Neo-Nazi group challenges hate ban by arguing law ‘operates as a doorway to tyranny’
A neo-Nazi group, which is aiming to start a political party and was last week banned as a hate group, has launched legal action against the commonwealth that will test the constitutional validity of the prohibition.
The federal government on Friday banned neo-Nazi group the National Socialist Network (NSN), also known as White Australia, by listing it as a prohibited hate group under legislation passed in the wake of December’s Bondi beach terror attack.
The group had declared it would disband in the hours before the legislation was introduced at a special sitting of parliament in January.
But the minster for home affairs, Tony Burke, said on Friday that the group had instead “phoenixed” and its members had continued organising.
Burke said the Australian Security Intelligence Organisation (Asio) had recommended in April that the government consider listing White Australia. That same month, the group lodged an application with the Australian Electoral Commission to register as a political party.
The solicitor Matthew Hopkins, who has previously represented NSN leader Thomas Sewell, filed a legal challenge on Friday in the high court of Australia against the commonwealth over the law used to enforce the ban. Hopkins was acting on behalf of Sewell and the group’s planned political party, the White Australia Party.

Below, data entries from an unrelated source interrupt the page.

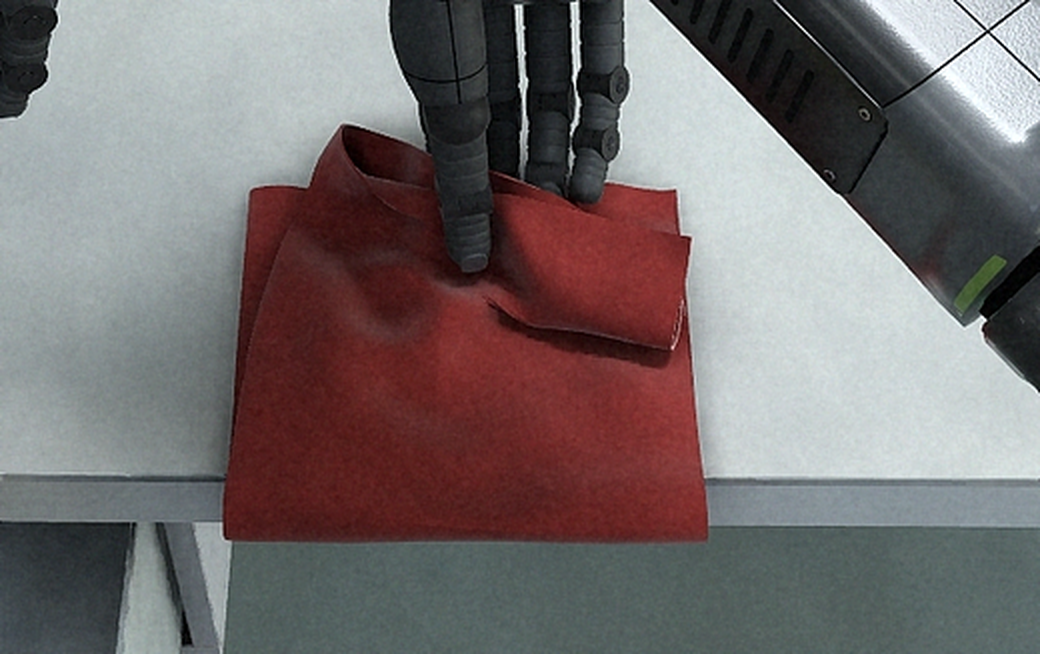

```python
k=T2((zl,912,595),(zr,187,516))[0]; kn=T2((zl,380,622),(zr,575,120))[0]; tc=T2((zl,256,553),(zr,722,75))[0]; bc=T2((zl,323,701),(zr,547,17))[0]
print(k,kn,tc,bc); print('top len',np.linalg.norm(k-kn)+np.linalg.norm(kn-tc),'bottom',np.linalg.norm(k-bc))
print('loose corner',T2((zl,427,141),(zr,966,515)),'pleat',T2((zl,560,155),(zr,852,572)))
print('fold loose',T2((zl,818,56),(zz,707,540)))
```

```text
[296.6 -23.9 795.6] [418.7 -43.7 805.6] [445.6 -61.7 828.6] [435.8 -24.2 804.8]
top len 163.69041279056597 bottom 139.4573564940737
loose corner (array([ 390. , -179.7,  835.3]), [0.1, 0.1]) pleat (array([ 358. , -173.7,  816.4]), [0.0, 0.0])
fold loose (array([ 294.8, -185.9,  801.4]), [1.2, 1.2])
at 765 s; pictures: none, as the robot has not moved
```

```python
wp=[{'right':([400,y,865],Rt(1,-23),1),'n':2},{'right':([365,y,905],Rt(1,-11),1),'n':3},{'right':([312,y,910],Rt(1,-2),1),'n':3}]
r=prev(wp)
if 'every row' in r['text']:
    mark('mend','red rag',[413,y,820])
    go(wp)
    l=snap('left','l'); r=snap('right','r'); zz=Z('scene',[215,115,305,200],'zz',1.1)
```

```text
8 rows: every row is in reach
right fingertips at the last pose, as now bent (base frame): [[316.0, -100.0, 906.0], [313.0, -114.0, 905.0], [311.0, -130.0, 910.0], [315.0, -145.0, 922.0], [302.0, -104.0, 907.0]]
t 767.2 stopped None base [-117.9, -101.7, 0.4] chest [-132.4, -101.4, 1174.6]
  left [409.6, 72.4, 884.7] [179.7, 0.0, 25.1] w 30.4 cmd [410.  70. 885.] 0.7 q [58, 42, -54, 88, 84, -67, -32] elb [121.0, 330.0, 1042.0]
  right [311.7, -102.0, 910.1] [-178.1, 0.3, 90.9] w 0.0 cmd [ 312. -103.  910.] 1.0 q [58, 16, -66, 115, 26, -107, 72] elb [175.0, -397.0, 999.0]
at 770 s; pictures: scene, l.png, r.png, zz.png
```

Court documents state that on 13 January, the NSN and the Australian European Movement, “some of whose former members assisted in the formation” of the White Australia Party, “disbanded voluntarily”. But the documents state that the party did not dissolve and note Sewell is the president.

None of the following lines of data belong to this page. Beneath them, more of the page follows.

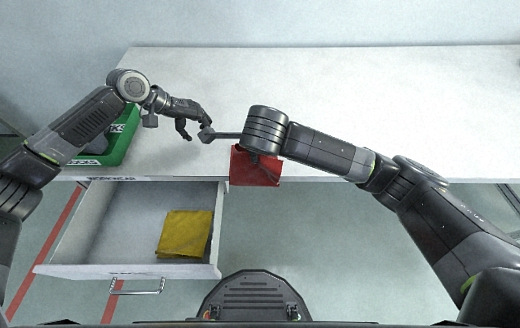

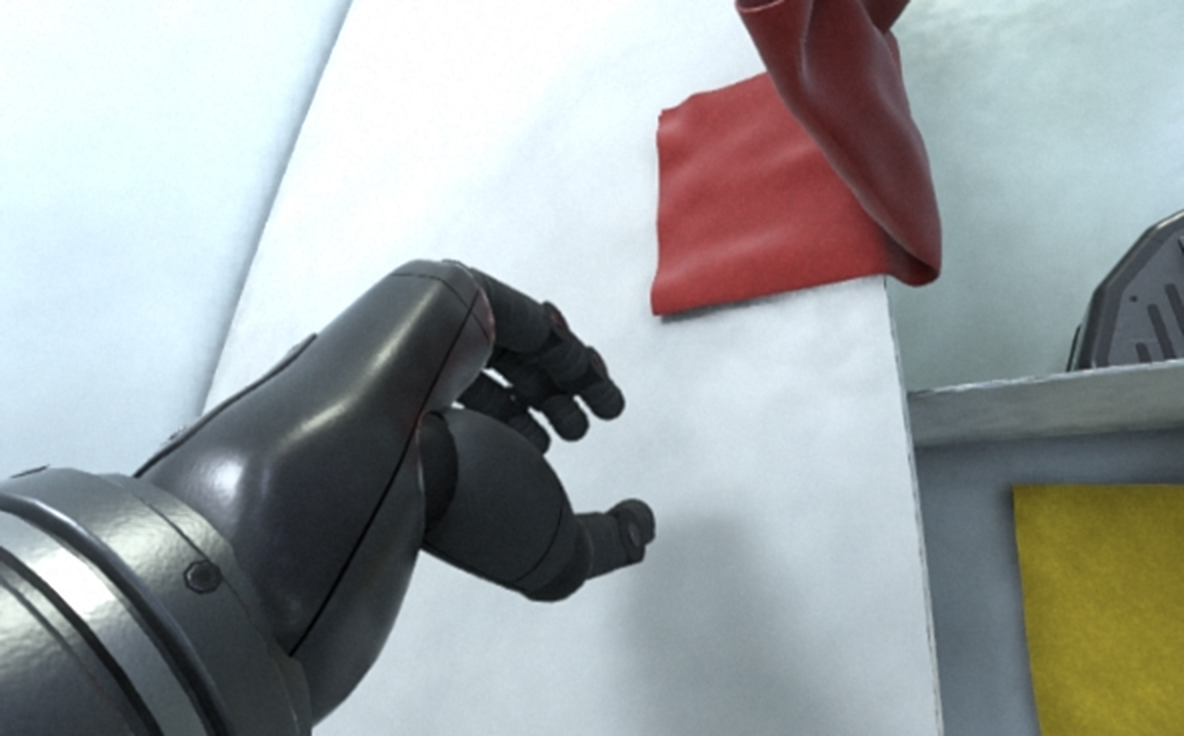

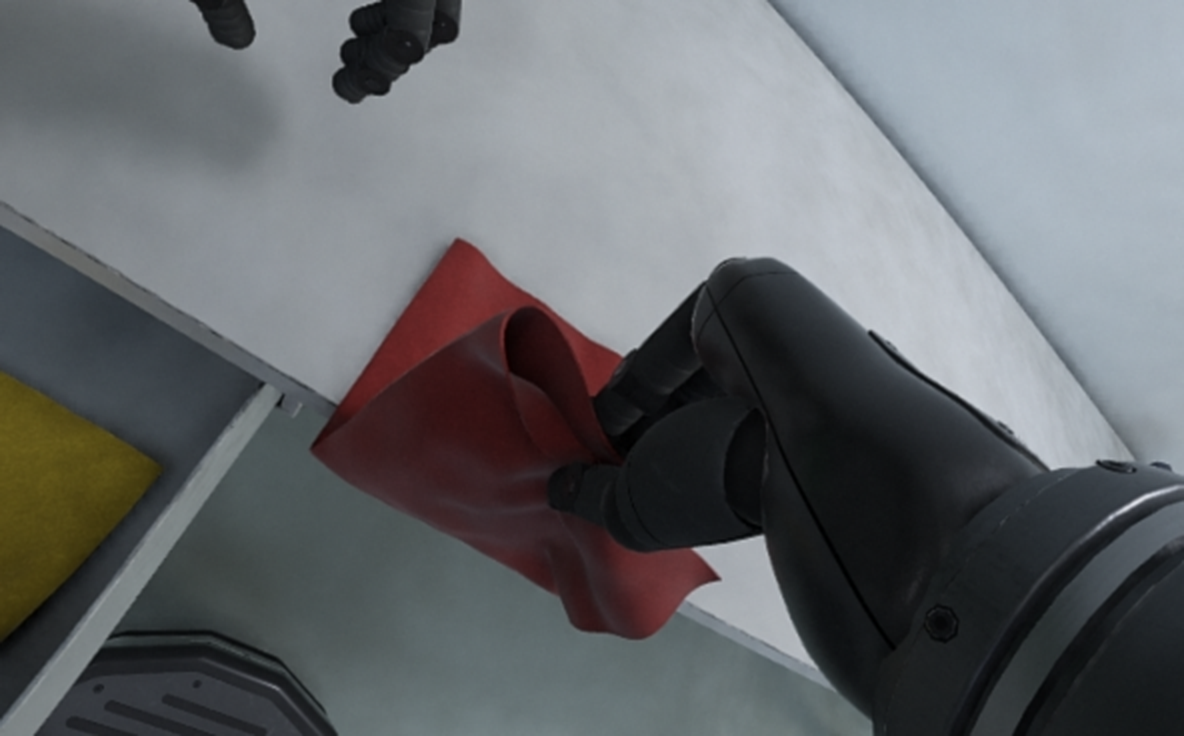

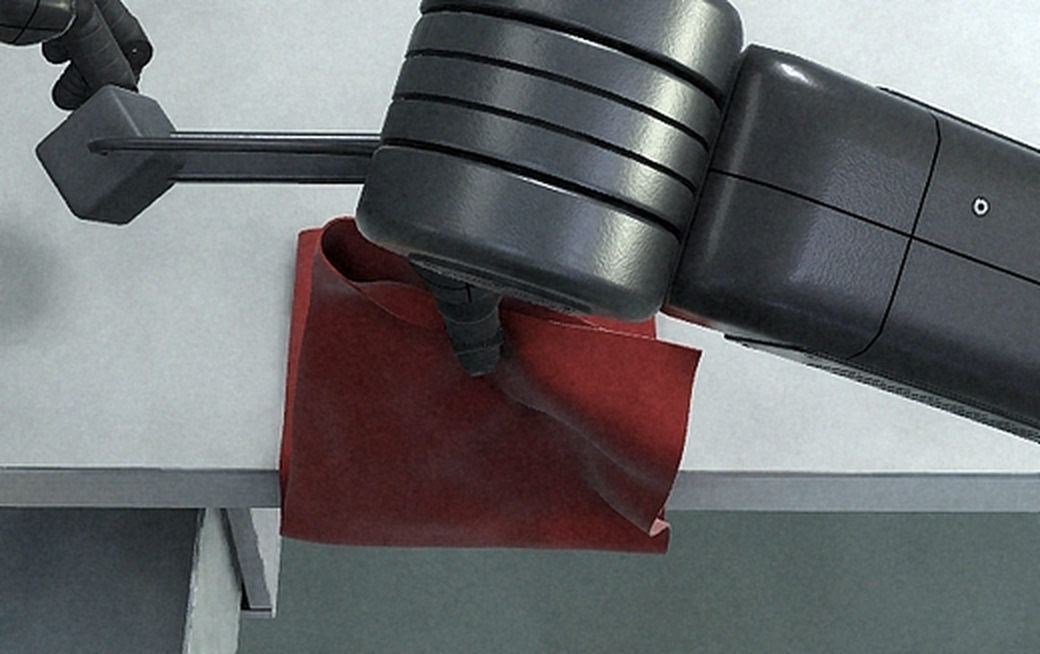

The neo-Nazi group is arguing the law used to ban it is invalid on the grounds the legislation “burdens the freedom of governmental and political communication” and violates constitution by conferring punitive power to the government without judicial review.
The group argues the commonwealth lacks the power to proscribe a political party and doing so contravenes the Australian Communist Party v Commonwealth high court decision of 1951, which found a Menzies government attempt to outlaw the communist party was beyond the parliament’s power.
“The challenged provisions, in short, operates as a doorway to tyranny, by empowering the executive to name, suppress and criminalise political opponents and opposing views,” Sewell and the White Australia Party state in the court documents.
The group has submitted separately to the constitutional challenge an application requesting that the court issue an order restraining the commonwealth from using the law until a determination by the court.
The listing of NSN and White Australia as a hate group means that NSN and White Australia activities, including supporting, funding, training, recruiting and joining the group, constitute a criminal offence with a maximum penalty of 15 years in prison.
The group is the second to be listed by the government after the Islamist group Hizb ut-Tahrir.
Burke and the Asio head, Mike Burgess, have said the groups previously operated in a “lawful but awful” manner, skirting the higher threshold to be listed as a terror organisation.
Burke said on Friday when announcing the ban of the NSN and White Australia: “None of this will stop bigoted people from having horrific ideologies, but it does prevent this group from organising, from meeting, and prevents some of the sorts of horrific bigoted rallies that we’ve seen around our country.”